The American campaigners had started on the wrong foot in their pacification campaign. Their reputation—that they would subjugate the natives of their newly-acquired colony and impose their language and other ways of life—had preceded their campaign. The natives put up a violent resistance. Among the Maranaw then, the American administration was referred to as “gobierno o mga saruang a tao” (a government of the foreigners).

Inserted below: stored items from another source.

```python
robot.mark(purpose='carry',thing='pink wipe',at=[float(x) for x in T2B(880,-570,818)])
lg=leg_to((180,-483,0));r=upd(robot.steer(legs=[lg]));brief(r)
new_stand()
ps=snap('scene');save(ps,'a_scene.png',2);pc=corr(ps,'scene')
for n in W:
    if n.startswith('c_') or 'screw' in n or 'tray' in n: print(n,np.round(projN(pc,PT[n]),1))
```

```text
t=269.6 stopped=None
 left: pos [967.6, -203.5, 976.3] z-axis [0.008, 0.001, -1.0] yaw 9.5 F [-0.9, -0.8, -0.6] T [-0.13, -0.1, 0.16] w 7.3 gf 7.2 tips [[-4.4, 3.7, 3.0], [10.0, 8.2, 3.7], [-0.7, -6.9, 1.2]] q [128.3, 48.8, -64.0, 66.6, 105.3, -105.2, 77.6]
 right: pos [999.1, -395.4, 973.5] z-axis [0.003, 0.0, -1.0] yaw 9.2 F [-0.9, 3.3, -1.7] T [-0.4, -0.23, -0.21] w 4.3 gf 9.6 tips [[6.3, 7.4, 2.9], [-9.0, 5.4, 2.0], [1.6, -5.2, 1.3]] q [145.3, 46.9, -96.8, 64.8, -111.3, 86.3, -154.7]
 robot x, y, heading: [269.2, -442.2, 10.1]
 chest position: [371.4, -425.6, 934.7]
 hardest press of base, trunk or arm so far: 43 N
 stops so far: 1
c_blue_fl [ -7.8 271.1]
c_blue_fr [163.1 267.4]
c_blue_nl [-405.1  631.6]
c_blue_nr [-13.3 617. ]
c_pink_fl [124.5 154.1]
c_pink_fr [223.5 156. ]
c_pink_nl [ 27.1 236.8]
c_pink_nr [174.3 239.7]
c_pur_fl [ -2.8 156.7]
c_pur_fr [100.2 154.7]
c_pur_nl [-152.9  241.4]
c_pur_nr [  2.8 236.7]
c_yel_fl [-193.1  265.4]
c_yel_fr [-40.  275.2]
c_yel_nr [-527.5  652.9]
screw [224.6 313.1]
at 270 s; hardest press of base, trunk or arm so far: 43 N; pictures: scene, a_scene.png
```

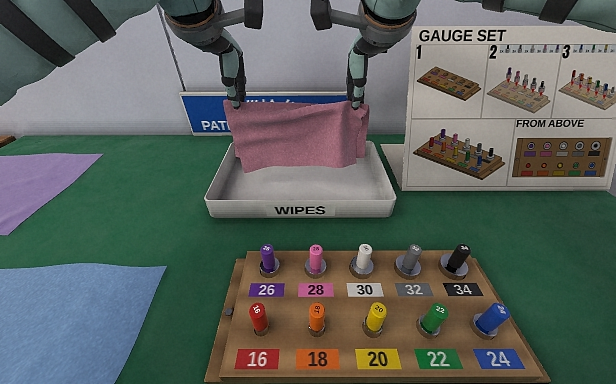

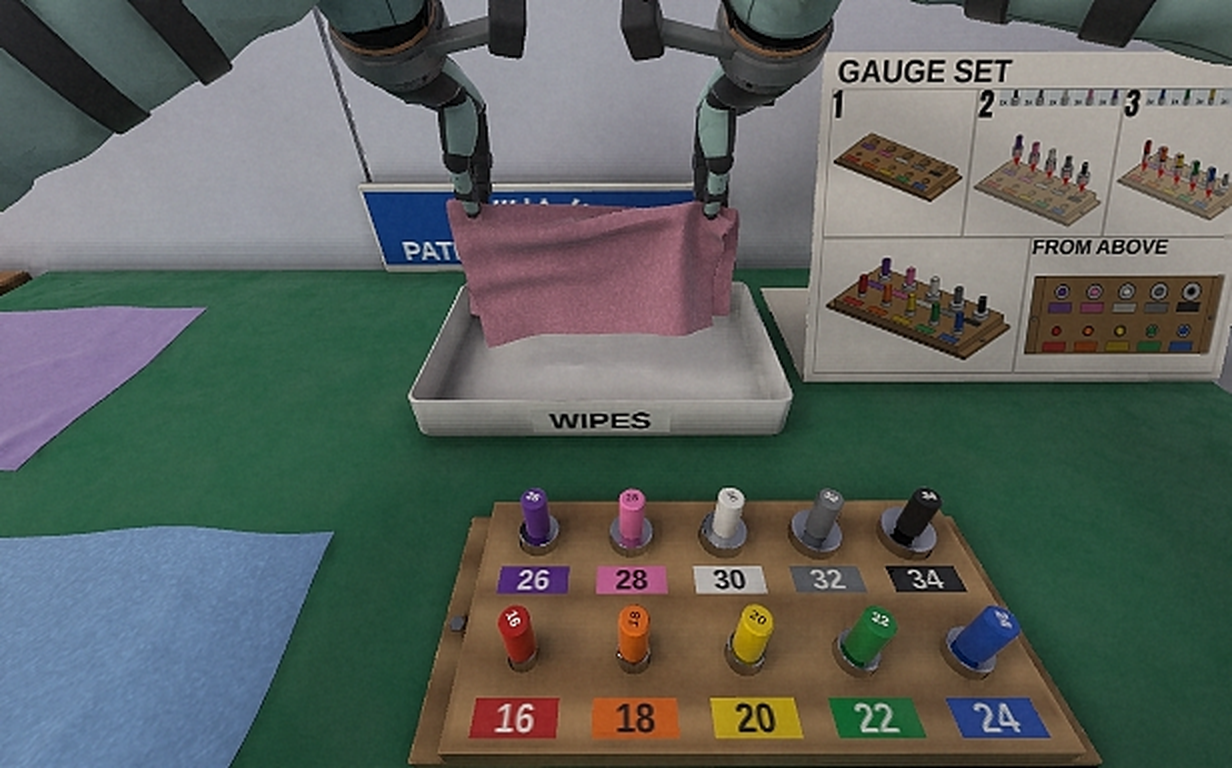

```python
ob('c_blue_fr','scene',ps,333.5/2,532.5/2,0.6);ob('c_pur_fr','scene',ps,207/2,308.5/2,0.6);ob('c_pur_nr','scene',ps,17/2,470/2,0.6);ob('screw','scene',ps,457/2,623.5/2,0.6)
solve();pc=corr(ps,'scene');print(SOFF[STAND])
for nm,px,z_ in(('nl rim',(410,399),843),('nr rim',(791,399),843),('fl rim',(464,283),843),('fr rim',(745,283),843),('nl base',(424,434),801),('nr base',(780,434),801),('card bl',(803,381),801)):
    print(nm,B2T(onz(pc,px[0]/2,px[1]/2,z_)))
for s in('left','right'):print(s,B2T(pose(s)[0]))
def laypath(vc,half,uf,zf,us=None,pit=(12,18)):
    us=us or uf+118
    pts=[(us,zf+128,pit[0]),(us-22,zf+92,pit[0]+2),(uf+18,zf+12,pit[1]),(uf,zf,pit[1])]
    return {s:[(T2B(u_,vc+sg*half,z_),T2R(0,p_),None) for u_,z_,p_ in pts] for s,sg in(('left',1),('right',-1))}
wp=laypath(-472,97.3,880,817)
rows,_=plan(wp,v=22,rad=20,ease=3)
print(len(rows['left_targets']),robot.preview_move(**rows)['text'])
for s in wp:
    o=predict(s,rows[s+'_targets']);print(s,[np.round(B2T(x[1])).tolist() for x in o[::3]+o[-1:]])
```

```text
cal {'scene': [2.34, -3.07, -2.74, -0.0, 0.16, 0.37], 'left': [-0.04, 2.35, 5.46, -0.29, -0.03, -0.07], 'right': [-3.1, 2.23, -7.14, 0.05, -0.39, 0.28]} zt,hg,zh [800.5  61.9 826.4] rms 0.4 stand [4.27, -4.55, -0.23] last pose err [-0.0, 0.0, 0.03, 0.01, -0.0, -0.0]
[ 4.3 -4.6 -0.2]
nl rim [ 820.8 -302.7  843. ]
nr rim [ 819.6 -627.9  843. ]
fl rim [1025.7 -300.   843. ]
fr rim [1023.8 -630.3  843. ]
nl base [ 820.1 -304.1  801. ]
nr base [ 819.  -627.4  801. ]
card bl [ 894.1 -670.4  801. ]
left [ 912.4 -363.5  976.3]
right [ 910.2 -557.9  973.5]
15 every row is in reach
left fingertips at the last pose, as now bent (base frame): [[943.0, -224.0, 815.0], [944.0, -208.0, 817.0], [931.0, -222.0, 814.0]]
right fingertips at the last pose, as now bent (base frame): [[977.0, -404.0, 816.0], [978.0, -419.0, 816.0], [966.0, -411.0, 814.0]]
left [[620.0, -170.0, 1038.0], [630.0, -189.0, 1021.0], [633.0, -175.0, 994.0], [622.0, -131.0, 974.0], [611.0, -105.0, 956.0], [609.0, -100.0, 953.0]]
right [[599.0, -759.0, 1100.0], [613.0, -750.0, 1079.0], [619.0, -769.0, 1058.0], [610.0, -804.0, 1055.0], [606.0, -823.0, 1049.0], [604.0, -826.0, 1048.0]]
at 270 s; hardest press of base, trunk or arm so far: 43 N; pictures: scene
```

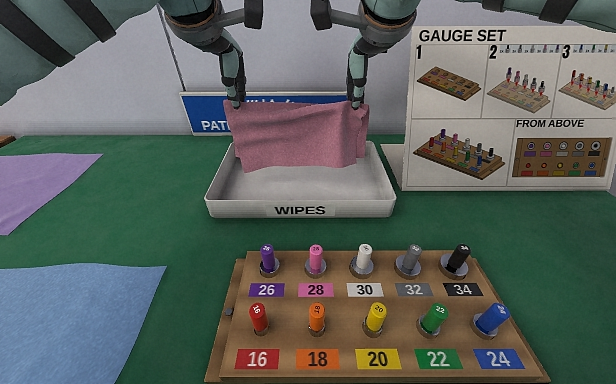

And their campaign to teach the natives the English language was resisted because of the belief that going to school at that time was a form of apostasy and an embrace of the religion of the “Nazrani” (Christians, from Nazareth, the birthplace of Jesus).

So as history records it, on that fateful day of May 2, 1902, after negotiations with Maranaw datus failed, American soldiers mercilessly attacked the 700 Maranaw warriors (not counting the women and children who refused to leave husbands and fathers) who stood their ground at the Kota Padang Karbala, armed only with bolos, krises and spears against the rifles, pistols and grenades of the colonizers.

When the smoke of battle cleared, all 700 Moro warriors were found martyred in the tradition of the epic sieges of Fort Alamo in the United States and the fortress of Masada in Israel.

But was President Duterte correct in raising this human-rights issue? A resounding “Yes!” is heard from us Moros.

Macabangkit Lanto ([email protected]), UP Law 1967, was a Fulbright fellow to New York University for his postgraduate studies. He is a former assemblyman and speaker of the Legislative Assembly of Autonomous Region 12, and a former congressman, ambassador to Egypt and Sudan, and undersecretary of tourism and of justice.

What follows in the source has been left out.